In general, we need to do things the autotools way.  This means that f90
and f77 are separate languages -- I configure them in completely
separate files.  In addition to being consistent with autoconf, this 
has the advantage of allowing users to use only one compiler (pure f90
say) and fix things relative to the other compiler.  In the case of
automake, one can configure the f90 compiler and then set F77=$FC in
configure.in.

In the documentation and such, I use FC and F90 interchangeably.  FC is
the autotools awful variable name for any fortran version beyond F77.
It has nothing to do with f2c.  If you want to use an F90 variable in
makefiles, then set it manually in configure.in (F90=FC).  All of the
variables are FC to be autoconf consistent.


File layout and comments:
  f77.m4 and fc.m4
  	Replaces AC_PROG_FC and AC_PROG_F77
  f77flags.m4 and fcflags.m4
	Depends on compiler definitions as well as host.

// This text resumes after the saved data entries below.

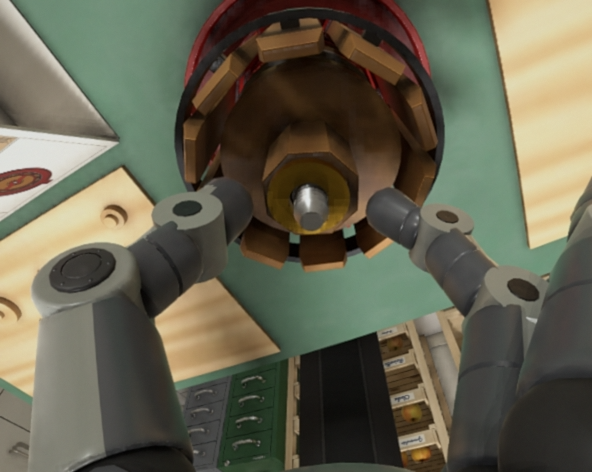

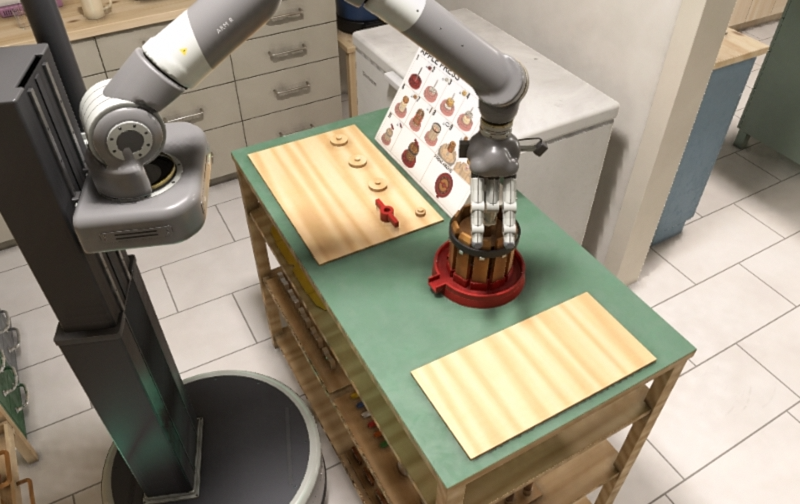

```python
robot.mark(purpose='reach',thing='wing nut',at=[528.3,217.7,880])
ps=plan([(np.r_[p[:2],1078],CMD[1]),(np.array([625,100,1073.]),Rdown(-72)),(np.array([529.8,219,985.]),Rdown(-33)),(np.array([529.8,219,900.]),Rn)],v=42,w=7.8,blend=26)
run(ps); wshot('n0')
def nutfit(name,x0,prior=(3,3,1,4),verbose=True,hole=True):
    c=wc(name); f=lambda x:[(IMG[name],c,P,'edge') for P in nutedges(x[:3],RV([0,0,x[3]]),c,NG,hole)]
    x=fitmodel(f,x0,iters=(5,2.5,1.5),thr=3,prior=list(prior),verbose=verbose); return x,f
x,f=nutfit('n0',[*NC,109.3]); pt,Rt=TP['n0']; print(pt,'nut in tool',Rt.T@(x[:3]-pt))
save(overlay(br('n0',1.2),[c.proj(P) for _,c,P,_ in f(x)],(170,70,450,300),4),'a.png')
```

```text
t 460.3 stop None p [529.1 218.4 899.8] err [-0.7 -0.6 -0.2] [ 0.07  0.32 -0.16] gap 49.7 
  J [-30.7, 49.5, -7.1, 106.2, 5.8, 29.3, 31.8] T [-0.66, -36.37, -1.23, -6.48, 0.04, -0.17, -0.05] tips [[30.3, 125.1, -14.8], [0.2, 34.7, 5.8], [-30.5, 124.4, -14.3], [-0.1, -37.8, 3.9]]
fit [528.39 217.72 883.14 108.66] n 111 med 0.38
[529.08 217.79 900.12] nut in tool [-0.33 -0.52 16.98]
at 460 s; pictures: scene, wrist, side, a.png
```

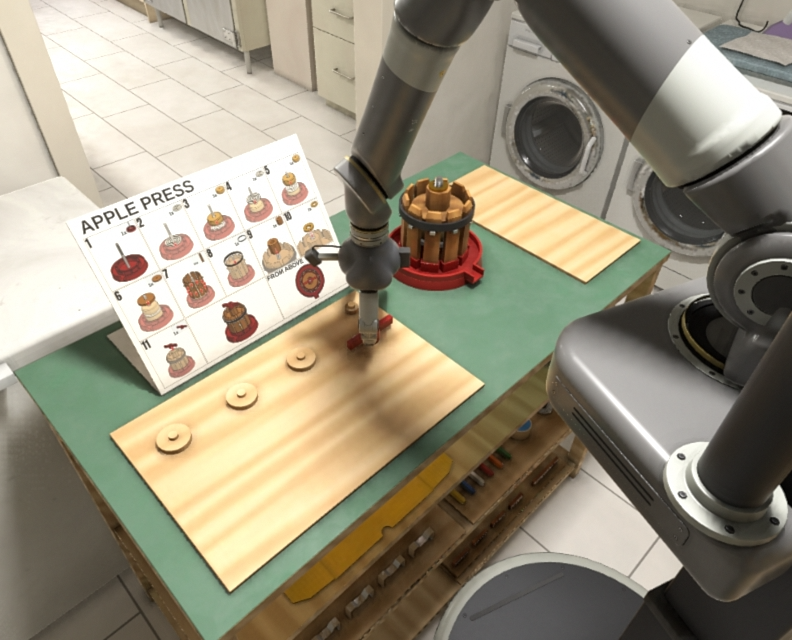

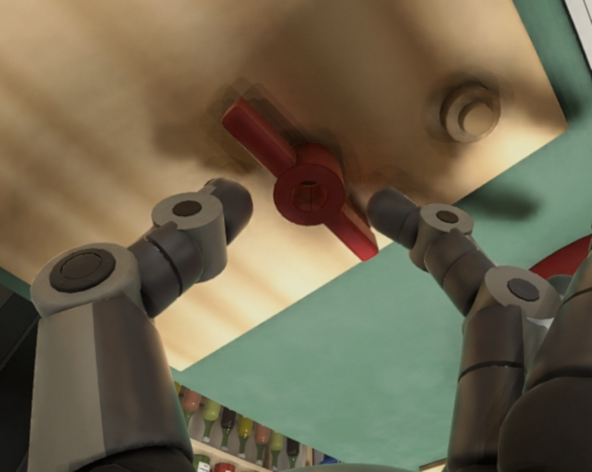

	Keep separate from the compiler def to allow user friendliness:
	-if you change the compiler, it changes the default flags
	-specify flags (or flag type such as optimization or debug) 
	  independently of compiler
  f77interop.m4 and fcinterop.m4
  	Things required for interoperability.  If you want to use this,
	it is HIGHLY recommended that you read the autoconf info file.
	They have lots of detailed information on interoperability issues.
  mpif77.m4 and mpif90.m4
  	This can be tricky because we want the mpi wrappers to be
	consistent with the chosen compiler/flags.